Gegen das wilde Parken gehe die Stadt ja seit Monaten vor und markiere Stellplätze, etwa an der Berliner Straße. In 100 Metern Umkreis um diese Flächen darf kein E-Scooter mehr wild geparkt werden, so schreibt es die Stadt den Verleihfirmen vor. Allein: Viele Kunden halten sich nicht daran, und die Verleihfirmen setzen die Vorschrift nicht durch. „Und unsere Kontrolle scheitert an fehlendem Personal für die Verkehrsüberwachung“, sagt Majer. Die Stadt sucht händeringend Verkehrspolizisten. Folge: Die E-Scooter stehen auch in der Berliner Straße gerne genau neben dem E-Scooter-Parkplatz statt auf der eigens markierten Fläche.

Warum aber klappt es nicht mit dem Eindämmen der Scooter-Seuche? „Den Städten fehlt ein scharfes rechtliches Schwert, um vorzugehen“, erklärt Stefan Majer. Das habe der damalige Bundesverkehrsminister Andreas Scheuer (CSU) ignoriert, als er die E-Scooter 2019 zuließ. Selbst heutige Möglichkeiten, den Verleihfirmen Vorgaben zu machen, hätten sich die Städte erst mühevoll vor Gericht erkämpfen müssen.

„Die Frankfurter Koalition und der grüne Verkehrsdezernent haben hier seit über einem Jahr nichts erreicht“, kritisiert Frank Nagel, der verkehrspolitische Sprecher der CDU-Fraktion im Römer. Der bisherige Weg, das Gebaren der bis zu sechs Roller-Firmen über Sondernutzungserlaubnisse und freiwillige Selbstkontrolle in den Griff zu bekommen, funktioniere nicht. Stattdessen schlägt die CDU vor, das Problem mit einer limitierten Zulassung von Anbietern in den Griff zu bekommen. Die aktuell mindestens 10 000 Leih-E-Scooter in der Stadt seien einfach zu viele, findet Frank Nagel. In Paris, London und Leipzig habe es solche Ausschreibungen schon gegeben.

Pläne für ein solches Verfahren hat man im Verkehrsdezernat schon lange in der Schublade. Der Dezernent hatte aber zunächst den Weg über feste Stellplätze und Vorgabe einer Sondernutzung eingeschlagen, da er sich davon eine schnellere Besserung der Lage erhofft.

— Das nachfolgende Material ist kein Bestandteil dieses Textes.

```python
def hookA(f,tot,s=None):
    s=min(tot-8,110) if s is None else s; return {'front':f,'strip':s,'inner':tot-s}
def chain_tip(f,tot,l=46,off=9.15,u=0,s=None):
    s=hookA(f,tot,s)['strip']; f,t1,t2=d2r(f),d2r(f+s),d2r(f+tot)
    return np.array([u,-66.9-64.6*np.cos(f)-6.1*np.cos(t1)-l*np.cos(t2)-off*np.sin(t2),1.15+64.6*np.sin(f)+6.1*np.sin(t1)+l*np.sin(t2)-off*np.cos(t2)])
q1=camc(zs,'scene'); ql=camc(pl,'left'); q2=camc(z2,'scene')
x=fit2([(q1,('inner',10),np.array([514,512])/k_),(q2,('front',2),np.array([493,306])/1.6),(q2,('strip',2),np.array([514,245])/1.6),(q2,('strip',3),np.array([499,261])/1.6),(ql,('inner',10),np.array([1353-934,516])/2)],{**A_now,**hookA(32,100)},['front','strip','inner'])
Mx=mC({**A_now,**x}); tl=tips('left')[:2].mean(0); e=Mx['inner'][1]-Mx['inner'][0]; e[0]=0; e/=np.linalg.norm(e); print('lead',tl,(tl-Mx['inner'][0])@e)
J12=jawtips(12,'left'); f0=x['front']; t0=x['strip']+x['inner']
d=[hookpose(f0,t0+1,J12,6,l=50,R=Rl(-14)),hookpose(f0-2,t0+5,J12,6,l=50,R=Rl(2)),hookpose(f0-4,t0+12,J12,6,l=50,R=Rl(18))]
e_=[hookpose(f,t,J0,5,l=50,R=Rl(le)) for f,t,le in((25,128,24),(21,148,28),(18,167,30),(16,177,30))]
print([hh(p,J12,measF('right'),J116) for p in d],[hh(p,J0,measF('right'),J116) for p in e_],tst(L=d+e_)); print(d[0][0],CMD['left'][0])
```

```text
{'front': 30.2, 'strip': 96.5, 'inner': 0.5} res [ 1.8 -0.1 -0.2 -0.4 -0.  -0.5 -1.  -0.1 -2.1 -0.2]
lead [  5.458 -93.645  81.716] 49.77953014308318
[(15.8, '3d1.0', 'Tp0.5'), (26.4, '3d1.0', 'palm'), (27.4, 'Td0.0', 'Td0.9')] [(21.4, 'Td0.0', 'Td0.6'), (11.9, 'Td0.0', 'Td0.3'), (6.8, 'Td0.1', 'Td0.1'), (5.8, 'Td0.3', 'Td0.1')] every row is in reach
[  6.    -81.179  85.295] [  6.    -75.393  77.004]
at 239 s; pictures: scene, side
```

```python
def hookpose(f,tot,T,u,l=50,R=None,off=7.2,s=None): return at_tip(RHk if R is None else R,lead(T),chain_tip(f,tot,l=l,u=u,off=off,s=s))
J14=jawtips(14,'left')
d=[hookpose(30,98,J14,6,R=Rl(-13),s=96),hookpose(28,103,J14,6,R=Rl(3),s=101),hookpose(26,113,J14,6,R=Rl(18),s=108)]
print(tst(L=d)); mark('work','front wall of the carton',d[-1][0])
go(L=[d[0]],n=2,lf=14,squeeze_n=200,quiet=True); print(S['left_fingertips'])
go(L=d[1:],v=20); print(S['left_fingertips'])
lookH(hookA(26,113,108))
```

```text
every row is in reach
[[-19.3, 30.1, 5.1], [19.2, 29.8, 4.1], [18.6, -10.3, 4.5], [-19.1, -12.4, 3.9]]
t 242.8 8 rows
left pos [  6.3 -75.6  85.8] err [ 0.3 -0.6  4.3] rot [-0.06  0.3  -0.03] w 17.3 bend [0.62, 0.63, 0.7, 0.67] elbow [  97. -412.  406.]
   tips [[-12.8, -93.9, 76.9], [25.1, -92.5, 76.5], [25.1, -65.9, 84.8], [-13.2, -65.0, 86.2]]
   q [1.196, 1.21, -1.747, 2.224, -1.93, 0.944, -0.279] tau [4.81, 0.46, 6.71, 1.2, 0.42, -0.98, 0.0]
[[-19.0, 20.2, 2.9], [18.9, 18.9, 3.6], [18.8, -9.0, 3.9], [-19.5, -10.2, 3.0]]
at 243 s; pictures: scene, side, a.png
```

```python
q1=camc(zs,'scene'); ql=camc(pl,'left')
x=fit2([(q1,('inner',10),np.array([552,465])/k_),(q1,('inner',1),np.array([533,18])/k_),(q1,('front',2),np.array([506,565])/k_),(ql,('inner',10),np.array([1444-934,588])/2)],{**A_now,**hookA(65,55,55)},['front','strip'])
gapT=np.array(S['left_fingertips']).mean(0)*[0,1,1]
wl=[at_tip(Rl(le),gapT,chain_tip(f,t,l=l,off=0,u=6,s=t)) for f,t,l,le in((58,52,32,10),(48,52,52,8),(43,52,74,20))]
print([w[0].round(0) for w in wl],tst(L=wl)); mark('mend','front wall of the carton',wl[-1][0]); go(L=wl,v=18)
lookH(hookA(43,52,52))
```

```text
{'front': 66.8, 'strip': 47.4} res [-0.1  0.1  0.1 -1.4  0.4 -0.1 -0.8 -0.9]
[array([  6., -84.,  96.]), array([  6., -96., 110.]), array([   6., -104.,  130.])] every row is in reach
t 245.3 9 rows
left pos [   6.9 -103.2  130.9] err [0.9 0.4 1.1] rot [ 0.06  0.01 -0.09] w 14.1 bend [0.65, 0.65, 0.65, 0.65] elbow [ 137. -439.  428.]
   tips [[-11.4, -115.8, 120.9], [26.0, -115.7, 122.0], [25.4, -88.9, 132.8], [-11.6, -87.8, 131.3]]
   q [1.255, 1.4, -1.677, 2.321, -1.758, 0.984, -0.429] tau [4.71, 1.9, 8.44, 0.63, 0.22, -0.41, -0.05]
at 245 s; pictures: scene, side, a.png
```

Doch nur ein einziger Anbieter arbeitet bisher konstruktiv mit und fordert von Nutzern wenigstens ein Foto vom korrekt geparkten Roller. Ein anderer Anbieter, Bird aus Miami, hat sich mangels Erfolg gerade aus dem deutschen Markt zurückgezogen. Mit Bird, heißt es aus dem Dezernat hinter vorgehaltener Hand, sei es am schlimmsten gewesen. Angesichts des Ärgers reagiert Majer inzwischen vor allem enttäuscht: „Es gibt nicht nur Rüpel, sondern die E-Scooter sind wichtig, weil viele normale Nutzer sie für die Nahmobilität nutzen.“

Auf Dauer aber scheint man sich auch im Römer die jetzige Lage nicht mehr anschauen zu wollen. Dezernent Majer kündigt jetzt an: „Wir werden in den nächsten Monaten vorstellen, wie die Stadt vorgehen wird.“ Das Problem: Auch die Ausschreibung könnte womöglich nicht das Allheilmittel sein. In Paris nämlich hat sich die Lage nicht verbessert. Die französische Hauptstadt denkt jetzt darüber nach, den E-Scooter-Verleih einfach zu verbieten.